William Golding’s classic tale about a group of English schoolboys who are plane-wrecked on a deserted island is just as chilling and relevant today as when it was first published in 1954. At first, the stranded boys cooperate, attempting to gather food, make shelters, and maintain signal fires. Overseeing their efforts are Ralph, “the boy with fair hair,” and Piggy, Ralph’s chubby, wisdom-dispensing sidekick whose thick spectacles come in handy for lighting fires. Although Ralph tries to impose order and delegate responsibility, there are many in their number who would rather swim, play, or hunt the island’s wild pig population. Soon Ralph’s rules are being ignored or challenged outright. His fiercest antagonist is Jack, the redheaded leader of the pig hunters, who manages to lure away many of the boys to join his band of painted savages. The situation deteriorates as the trappings of civilization continue to fall away, until Ralph discovers that instead of being hunters, he and Piggy have become the hunted: “He forgot his words, his hunger and thirst, and became fear; hopeless fear on flying feet.” Golding’s gripping novel explores the boundary between human reason and animal instinct, all on the brutal playing field of adolescent competition.

What does school really teach our children?

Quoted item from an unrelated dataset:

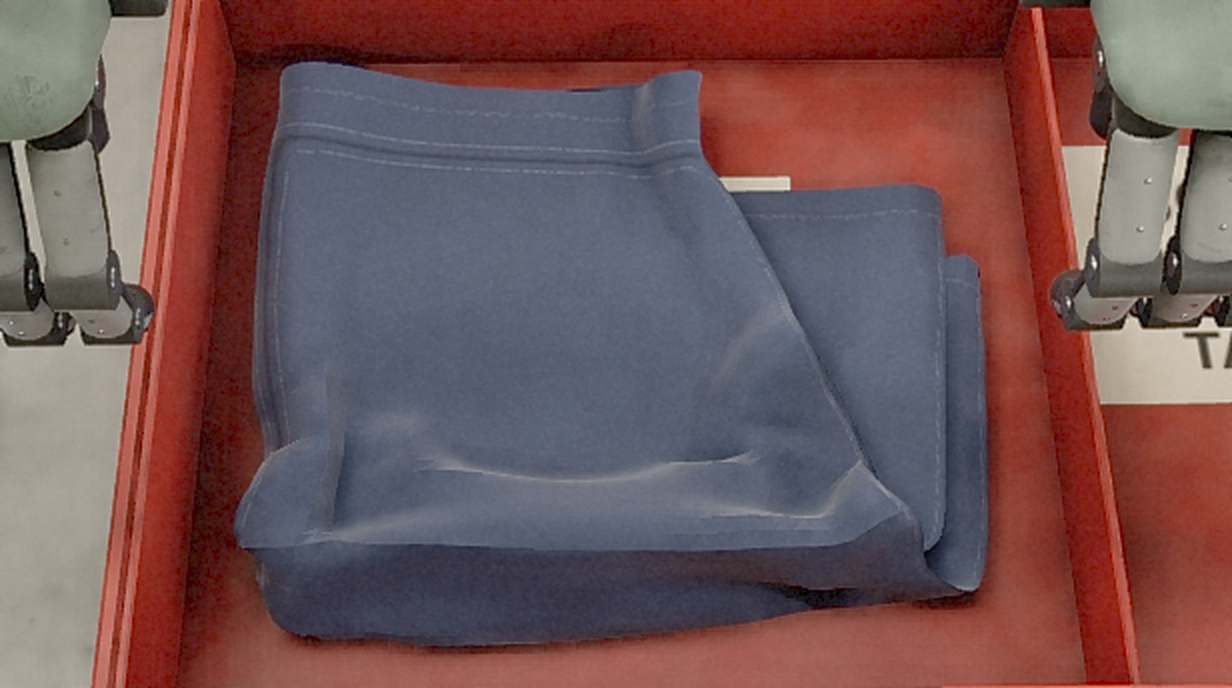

I struggle with this issue daily as I send my boys off to school only to retrieve them hours later and listen to their tales of grief, bullying, and abuse. Not exactly the value system I envisioned for my children. But it was clearly Golding’s vision in Lord of the Flies. My son, like Piggy, has “become fear”; he endures a special kind of hell in his classroom and on the playground. He is told he has a “voice” but when he speaks no one listens. The pig hunters operate in full force as they lure away the popular boys to join their “band of painted savages.” When my son is brutalized no one rescues him. No one sees him. No one cares. Recently, when he reported some punk in his class slammed his head into a wall, the principal did nothing. Meanwhile, my son convulsed into seizures. When my son advised a week later that this same creep tried to choke him with a string, no one took action. The bully was not suspended, reprimanded or even expelled. The school did not even summon the police.

Lord of the Flies is another term for the Devil. The island depicted in Golding’s book is my child’s classroom and sadly he is not alone. Unfortunately, we only hear about the tragedies, the children like Asher Brown who commit suicide because they have no advocates on that island. Brown was bullied to death. His school staff destroyed videos and other evidence of brutality. Brown’s father who, like me, spoke with staff about his concerns, whose son, like mine, made written and oral complaints, received no relief. Brown’s father followed protocol. He believed, like I did, that there was a “system”, that responsible adults would be horrified at the news that a bully roamed among them. But what we both learned is that there is no “system”, no “rules of engagement”. No one made Brown safe. No one has made my child safe. Brown’s perpetrator was “punished” by being forced to miss one football game! My son’s bully continues to harass, threaten and assault my son in plain view with no repercussions.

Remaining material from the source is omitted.